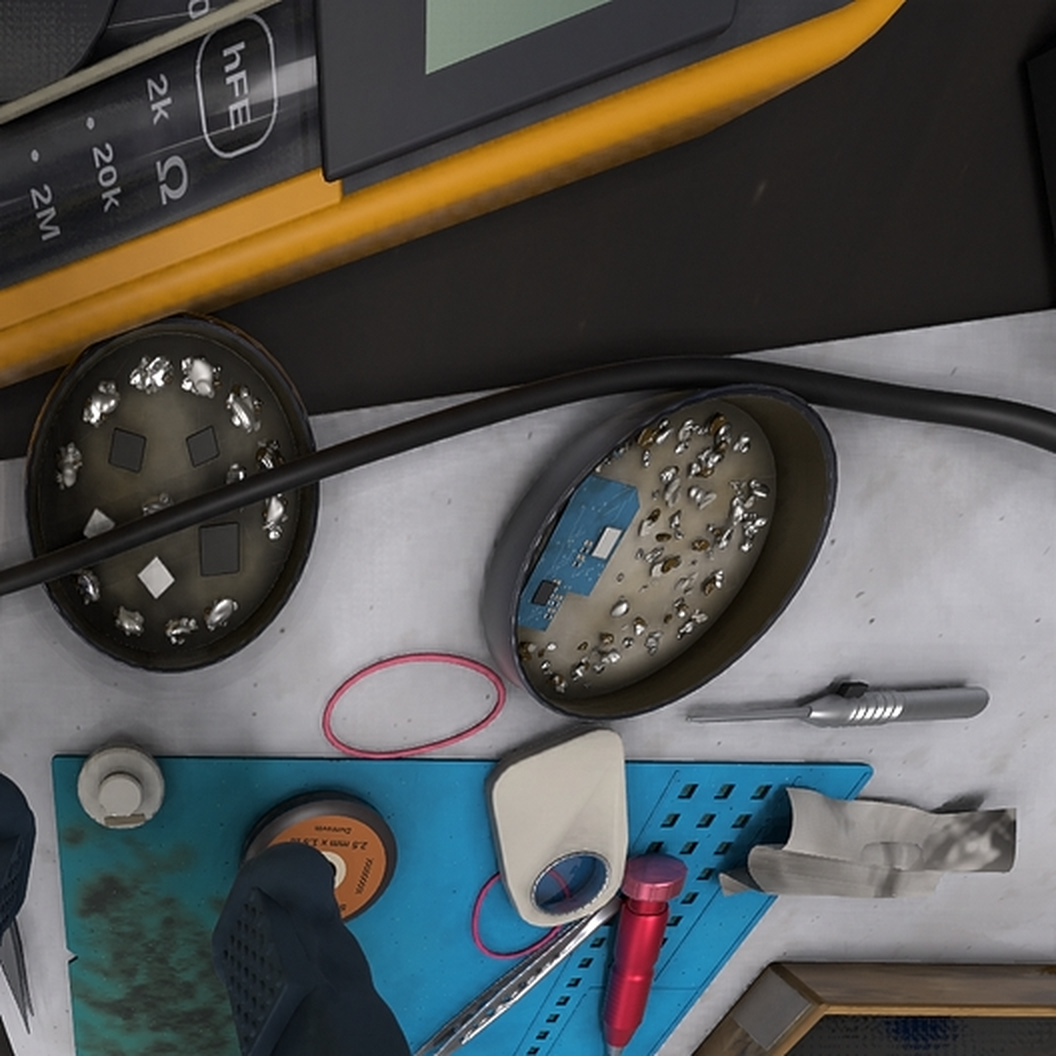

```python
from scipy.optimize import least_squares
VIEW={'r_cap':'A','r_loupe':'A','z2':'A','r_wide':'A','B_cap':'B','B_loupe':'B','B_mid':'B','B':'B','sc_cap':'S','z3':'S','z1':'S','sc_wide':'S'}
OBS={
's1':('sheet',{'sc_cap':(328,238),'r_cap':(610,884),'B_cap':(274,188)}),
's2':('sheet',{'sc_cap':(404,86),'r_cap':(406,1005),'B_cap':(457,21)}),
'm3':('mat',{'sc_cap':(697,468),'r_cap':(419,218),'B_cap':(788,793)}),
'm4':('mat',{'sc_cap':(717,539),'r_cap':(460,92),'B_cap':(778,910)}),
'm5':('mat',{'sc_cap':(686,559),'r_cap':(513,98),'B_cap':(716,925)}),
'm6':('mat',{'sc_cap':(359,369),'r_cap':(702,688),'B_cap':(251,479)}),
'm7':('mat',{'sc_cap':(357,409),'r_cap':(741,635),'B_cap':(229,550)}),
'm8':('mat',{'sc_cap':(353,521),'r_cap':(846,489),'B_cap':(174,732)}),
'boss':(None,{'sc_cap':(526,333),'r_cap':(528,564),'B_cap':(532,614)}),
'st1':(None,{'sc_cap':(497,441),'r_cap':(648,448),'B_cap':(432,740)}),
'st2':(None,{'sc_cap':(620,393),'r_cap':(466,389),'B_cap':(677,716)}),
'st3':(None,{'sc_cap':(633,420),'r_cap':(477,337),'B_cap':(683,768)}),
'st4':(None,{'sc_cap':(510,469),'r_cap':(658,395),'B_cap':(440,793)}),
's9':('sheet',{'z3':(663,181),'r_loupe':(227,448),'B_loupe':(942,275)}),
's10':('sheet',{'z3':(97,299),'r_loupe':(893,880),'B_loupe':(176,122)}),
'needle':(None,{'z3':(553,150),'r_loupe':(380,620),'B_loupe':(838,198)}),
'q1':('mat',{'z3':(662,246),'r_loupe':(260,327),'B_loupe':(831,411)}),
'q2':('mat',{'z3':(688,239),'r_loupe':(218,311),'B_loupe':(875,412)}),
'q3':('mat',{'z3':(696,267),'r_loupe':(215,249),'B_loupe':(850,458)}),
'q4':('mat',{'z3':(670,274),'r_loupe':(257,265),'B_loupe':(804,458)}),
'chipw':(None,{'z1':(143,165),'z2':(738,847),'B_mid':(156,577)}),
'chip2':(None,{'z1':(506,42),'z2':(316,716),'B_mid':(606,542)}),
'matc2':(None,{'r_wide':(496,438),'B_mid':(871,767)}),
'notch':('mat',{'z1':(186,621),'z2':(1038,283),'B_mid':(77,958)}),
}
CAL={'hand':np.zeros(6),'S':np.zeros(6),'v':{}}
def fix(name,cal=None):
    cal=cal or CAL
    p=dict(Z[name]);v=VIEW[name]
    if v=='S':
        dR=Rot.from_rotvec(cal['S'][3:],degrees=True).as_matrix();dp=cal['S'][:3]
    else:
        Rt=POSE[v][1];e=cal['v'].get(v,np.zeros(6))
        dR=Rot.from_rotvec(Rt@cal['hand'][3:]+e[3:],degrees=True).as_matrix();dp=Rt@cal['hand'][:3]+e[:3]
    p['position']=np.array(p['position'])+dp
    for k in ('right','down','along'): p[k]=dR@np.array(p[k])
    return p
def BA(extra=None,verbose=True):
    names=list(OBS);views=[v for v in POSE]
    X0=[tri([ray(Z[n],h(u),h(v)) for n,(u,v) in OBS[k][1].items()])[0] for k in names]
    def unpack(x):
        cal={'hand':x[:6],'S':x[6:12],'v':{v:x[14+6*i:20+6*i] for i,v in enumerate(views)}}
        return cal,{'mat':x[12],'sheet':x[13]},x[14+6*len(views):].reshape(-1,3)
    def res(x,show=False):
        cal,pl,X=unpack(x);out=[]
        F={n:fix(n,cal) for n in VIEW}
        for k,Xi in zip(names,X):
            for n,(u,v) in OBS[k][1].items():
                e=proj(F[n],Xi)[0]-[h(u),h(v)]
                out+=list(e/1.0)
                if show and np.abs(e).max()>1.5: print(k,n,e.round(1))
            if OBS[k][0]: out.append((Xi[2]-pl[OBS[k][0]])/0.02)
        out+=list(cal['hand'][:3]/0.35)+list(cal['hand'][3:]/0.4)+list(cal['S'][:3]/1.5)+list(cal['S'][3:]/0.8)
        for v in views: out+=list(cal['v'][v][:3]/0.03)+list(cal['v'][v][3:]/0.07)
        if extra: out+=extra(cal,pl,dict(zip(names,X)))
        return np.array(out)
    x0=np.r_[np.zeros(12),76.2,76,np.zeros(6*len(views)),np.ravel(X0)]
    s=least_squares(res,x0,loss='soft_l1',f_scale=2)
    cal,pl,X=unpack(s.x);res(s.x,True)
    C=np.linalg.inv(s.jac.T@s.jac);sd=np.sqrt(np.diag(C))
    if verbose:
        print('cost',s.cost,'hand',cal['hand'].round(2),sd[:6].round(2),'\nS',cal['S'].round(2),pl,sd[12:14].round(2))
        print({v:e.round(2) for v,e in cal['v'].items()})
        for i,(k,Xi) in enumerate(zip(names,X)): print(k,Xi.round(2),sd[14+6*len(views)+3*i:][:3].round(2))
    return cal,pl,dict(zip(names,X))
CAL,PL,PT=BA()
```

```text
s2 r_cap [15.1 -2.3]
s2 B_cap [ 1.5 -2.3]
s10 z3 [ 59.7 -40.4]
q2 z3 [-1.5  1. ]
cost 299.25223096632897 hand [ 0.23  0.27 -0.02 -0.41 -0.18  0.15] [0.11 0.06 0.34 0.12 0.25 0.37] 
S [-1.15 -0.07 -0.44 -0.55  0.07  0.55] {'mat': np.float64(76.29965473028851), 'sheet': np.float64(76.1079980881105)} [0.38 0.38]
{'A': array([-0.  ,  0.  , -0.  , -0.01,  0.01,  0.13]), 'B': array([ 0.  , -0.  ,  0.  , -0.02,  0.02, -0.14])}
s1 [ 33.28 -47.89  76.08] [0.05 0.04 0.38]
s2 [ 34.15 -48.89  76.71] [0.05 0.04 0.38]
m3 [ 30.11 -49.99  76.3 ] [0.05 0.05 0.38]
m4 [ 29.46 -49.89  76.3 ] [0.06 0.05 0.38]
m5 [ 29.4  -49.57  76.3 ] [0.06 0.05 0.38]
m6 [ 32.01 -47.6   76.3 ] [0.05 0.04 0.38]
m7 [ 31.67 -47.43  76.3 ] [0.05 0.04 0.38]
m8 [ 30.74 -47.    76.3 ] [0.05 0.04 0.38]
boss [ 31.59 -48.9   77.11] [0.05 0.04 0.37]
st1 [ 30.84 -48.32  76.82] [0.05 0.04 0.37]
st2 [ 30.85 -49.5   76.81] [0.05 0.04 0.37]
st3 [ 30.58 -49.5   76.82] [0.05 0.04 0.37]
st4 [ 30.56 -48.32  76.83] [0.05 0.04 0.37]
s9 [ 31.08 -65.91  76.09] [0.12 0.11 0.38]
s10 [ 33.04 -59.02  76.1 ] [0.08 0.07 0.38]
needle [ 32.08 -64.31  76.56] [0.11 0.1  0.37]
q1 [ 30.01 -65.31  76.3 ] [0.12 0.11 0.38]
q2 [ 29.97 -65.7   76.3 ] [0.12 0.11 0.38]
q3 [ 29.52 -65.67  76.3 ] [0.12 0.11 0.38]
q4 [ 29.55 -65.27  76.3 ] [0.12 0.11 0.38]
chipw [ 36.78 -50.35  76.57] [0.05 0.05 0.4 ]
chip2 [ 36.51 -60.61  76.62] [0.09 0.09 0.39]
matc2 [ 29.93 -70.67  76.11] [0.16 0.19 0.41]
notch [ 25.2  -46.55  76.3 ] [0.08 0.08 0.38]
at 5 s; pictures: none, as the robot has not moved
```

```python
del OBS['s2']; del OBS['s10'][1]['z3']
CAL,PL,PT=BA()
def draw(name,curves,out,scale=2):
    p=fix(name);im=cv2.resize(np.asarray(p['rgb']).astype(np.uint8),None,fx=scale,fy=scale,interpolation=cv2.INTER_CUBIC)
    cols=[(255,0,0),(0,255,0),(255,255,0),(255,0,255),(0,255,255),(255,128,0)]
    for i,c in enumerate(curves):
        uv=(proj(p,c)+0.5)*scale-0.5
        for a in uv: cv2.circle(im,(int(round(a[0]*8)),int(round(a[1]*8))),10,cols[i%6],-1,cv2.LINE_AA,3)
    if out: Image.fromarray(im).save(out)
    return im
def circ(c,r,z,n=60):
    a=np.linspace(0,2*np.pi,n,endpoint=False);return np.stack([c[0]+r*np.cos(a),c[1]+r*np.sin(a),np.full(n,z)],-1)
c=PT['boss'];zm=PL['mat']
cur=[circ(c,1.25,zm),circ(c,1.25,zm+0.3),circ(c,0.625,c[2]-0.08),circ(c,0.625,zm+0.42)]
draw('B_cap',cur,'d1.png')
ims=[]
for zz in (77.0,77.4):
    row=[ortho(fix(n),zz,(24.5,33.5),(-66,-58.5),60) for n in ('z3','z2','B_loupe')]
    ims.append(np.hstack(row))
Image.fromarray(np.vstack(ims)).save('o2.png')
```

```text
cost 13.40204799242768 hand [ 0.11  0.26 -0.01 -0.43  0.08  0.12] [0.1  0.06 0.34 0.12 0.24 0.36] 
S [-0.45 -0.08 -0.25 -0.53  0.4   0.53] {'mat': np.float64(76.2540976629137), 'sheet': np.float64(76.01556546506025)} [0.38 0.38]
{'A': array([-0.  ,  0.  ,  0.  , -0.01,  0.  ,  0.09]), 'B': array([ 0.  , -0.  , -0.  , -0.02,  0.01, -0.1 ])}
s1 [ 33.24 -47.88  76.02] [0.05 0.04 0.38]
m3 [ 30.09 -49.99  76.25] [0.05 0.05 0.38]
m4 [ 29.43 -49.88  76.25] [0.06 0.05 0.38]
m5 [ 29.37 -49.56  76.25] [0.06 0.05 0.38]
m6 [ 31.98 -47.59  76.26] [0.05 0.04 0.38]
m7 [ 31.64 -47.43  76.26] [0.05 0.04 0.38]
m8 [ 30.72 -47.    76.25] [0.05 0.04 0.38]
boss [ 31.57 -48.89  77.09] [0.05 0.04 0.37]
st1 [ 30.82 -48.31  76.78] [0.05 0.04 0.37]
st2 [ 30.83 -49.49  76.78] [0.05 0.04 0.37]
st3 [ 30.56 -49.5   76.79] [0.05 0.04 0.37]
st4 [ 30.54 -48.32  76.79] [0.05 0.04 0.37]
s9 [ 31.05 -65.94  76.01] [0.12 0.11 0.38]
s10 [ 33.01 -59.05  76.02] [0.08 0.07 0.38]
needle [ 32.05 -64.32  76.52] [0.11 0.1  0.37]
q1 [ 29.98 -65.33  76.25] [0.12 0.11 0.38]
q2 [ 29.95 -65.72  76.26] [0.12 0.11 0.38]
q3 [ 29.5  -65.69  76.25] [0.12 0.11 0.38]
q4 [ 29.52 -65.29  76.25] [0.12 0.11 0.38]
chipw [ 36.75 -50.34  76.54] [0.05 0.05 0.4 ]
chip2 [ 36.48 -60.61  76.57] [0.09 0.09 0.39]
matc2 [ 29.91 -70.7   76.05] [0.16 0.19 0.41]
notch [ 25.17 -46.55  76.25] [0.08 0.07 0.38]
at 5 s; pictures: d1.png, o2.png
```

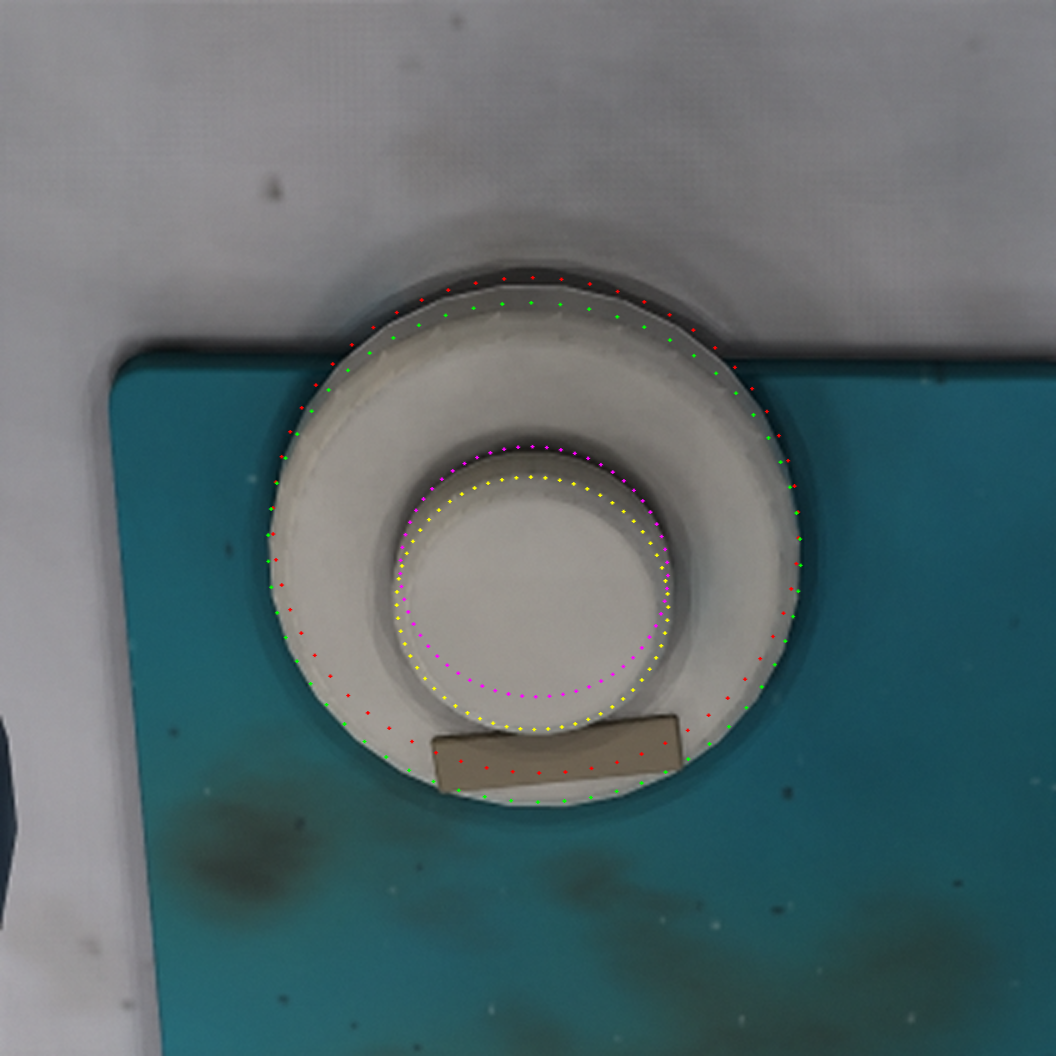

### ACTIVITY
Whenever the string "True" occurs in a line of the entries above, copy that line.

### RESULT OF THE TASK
        dR=Rot.from_rotvec(cal['S'][3:],degrees=True).as_matrix();dp=cal['S'][:3]
        dR=Rot.from_rotvec(Rt@cal['hand'][3:]+e[3:],degrees=True).as_matrix();dp=Rt@cal['hand'][:3]+e[:3]
def BA(extra=None,verbose=True):
    cal,pl,X=unpack(s.x);res(s.x,True)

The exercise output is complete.